The World Health Organization (WHO) has clear guidelines regarding the use of Ki67 index in defining the proliferative rate and assigning grade for pancreatic neuroendocrine tumor (NET). WHO mandates the quantification of Ki67 index by counting at least 500 positive tumor cells in a hotspot. Unfortunately, Ki67 antibody may stain both tumor and non-tumor cells as positive depending on the phase of the cell cycle. Likewise, the counter stain labels both tumor and non-tumor as negative. This non-specific nature of Ki67 stain and counter stain therefore hinders the exact quantification of Ki67 index. To address this problem, we present a deep learning method to automatically differentiate between NET and non-tumor regions based on images of Ki67 stained biopsies.

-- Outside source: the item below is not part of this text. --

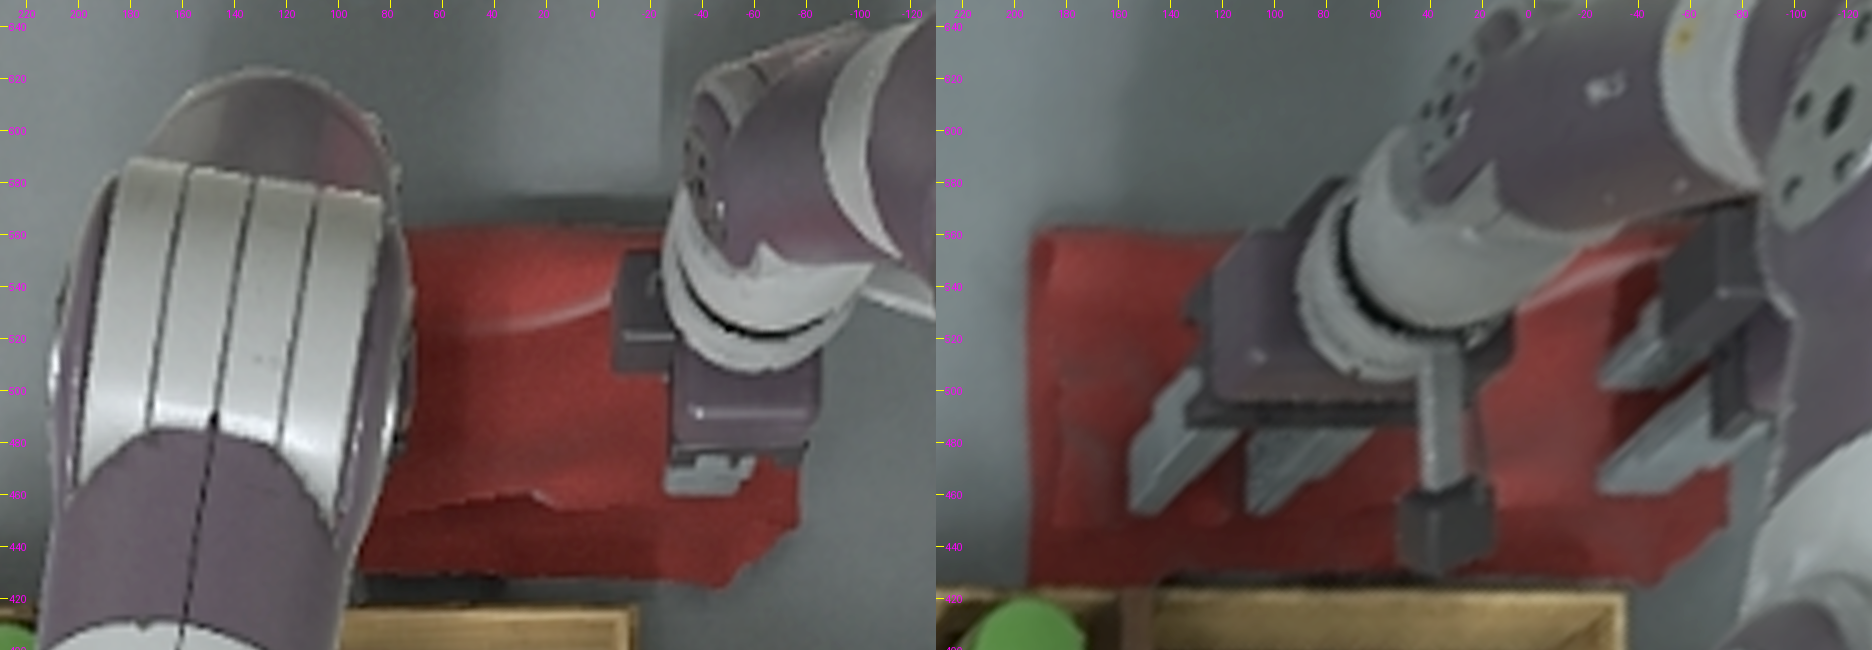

Transfer learning was employed to recognize and apply relevant knowledge from previous learning experiences to differentiate between tumor and non-tumor regions. Transfer learning exploits a rich set of features previously used to successfully categorize non-pathology data into 1,000 classes. The method was trained and validated on a set of whole-slide images including 33 NETs subject to Ki67 immunohistochemical staining using a leave-one-out cross-validation. When applied to 30 high power fields (HPF) and assessed against a gold standard (evaluation by two expert pathologists), the method resulted in a high sensitivity of 97.8% and specificity of 88.8%. The deep learning method developed has the potential to reduce pathologists’ workload by directly identifying tumor boundaries on images of Ki67 stained slides. Moreover, it has the potential to replace sophisticated and expensive imaging methods which are recently developed for identification of tumor boundaries in images of Ki67-stained NETs.